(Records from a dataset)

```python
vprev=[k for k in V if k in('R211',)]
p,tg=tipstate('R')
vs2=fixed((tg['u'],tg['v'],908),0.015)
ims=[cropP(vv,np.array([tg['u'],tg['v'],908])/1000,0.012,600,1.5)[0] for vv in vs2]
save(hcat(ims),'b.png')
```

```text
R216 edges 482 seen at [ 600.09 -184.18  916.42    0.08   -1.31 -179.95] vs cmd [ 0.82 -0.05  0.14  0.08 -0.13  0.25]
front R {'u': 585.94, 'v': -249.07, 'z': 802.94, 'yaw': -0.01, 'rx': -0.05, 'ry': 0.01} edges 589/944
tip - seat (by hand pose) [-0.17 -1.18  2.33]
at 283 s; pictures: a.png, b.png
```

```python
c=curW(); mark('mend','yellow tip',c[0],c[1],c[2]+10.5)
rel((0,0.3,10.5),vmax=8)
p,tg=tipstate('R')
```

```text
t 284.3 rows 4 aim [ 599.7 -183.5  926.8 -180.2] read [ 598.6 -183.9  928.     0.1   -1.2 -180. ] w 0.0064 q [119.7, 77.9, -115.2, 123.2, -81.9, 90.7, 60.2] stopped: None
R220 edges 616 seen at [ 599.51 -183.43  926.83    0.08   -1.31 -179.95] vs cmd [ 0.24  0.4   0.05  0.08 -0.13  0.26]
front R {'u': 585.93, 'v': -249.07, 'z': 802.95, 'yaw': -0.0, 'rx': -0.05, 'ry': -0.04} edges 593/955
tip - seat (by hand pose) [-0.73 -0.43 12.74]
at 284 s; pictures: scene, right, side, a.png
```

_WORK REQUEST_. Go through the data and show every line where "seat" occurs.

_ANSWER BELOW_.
tip - seat (by hand pose) [-0.17 -1.18  2.33]
tip - seat (by hand pose) [-0.73 -0.43 12.74]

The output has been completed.